There is still little we know about COVID-19, but what we do know is that those who are 65 years of age or older are at a higher risk of developing more severe illnesses as a result of COVID-19. The Center for Disease Control (“CDC”) has confirmed that eight out of ten COVID-19 related deaths have consisted of people who were 65 or older. Additionally, on March 15, 2020, California Governor, Gavin Newsom, issued an Executive Order asking Californians over 65 to isolate themselves at home.
Today, more than 20 percent of adults over 65 are either working or looking for work, compared to 10 percent in 1985. Thus, the recent state and federal warnings raise questions for nearly a quarter of those over 65. These questions include: Will my employer send me home because I am over 65? Will I lose my job because of my age and susceptibility to serious illness? Will potential employers ignore my resume because I’m higher risk? These questions boil down to one primary inquiry: Can my employer treat me differently because I am over 65?
In general, an employer cannot treat you differently simply because you are over 65 years old. The Federal Age Discrimination in Employment Act (“ADEA”) and the California Fair Employment and Housing Act (“FEHA”) prohibit discrimination against people who are 40 or older, unless the employer can establish the age limitation is based on a bona fide occupational qualification. These Federal and State laws forbid an employer from refusing to hire, fire, or discriminate against a person regarding the terms, conditions, or privileges of that person’s employment.
On the other hand, there is a myriad of objective evidence showing that folks over 65 are more likely to have serious health complications from COVID-19. If an employer allows an employee over 65 to continue working, and that employee contracts COVID-19, the employer may find itself on the wrong side of a health and safety violation, or worse, a wrongful death lawsuit. Some employers find balance on this legal tightrope with a signed agreement – where the 65+ year-old understands the risks and chooses to continue working.

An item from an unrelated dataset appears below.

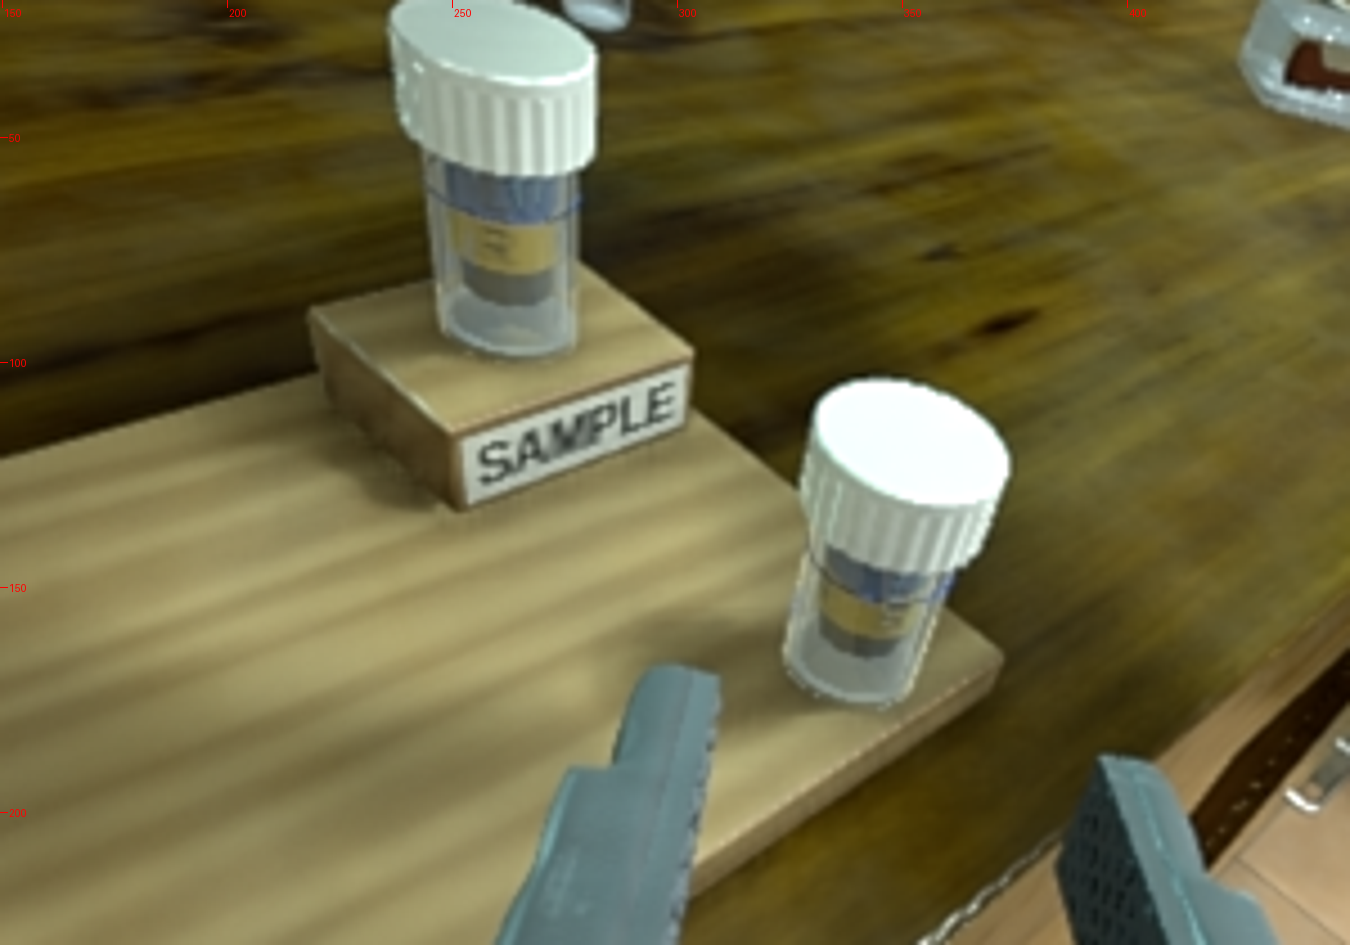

Other employers may simply send the at-risk employee home and face potential exposure to an age discrimination lawsuit.
But even if there is age discrimination on its face, the employer’s apparent motivation for keeping the at-risk employee home is for the health and well-being of that employee, not for a discriminatory purpose. So long as the employer can show a legitimate, nondiscriminatory reason for removing the employee, the employer can dispel the presumption of discrimination. Furthermore, a blanket policy prohibiting at-risk individuals from working could be legal if an employer can show that its bona fide occupational qualification was for public safety, and there is no acceptable less discriminatory alternative. Indeed, the federal and state guidelines, as well as a County Order proving a “strong recommendation” to people over 65 to stay home, would serve as compelling evidence for the employers’ bona fide occupational qualification for placing individuals over 65 on a leave of absence. When the COVID-19 pandemic ends, the bona fide occupational qualification exception would not apply and a blanket policy would likely be unlawful.
 See Government Code §12940; 29 U.S.C. §623.
 In the context of disability discrimination, the employer may refuse to hire or may discharge the employee because the employee’s continued employment would by a “direct threat” by endangering the employee’s own health or safety. 29 C.F.R. §1630.2(r).
 See Reeves v. Sanderson Plumbing Products, Inc., 530 U.S. 133, 142, (2000).
 29 C.F.R. §1625.6(b).
 See Western Air Lines, Inc. v. Criswell, 472 U.S. 400, 418-419 (1985) (Defendant Western Airline could rely on the FAA requirement that commercial airline pilots stop flying at age 60 as evidence supporting its bona fide occupational qualification defense in an age discrimination suit).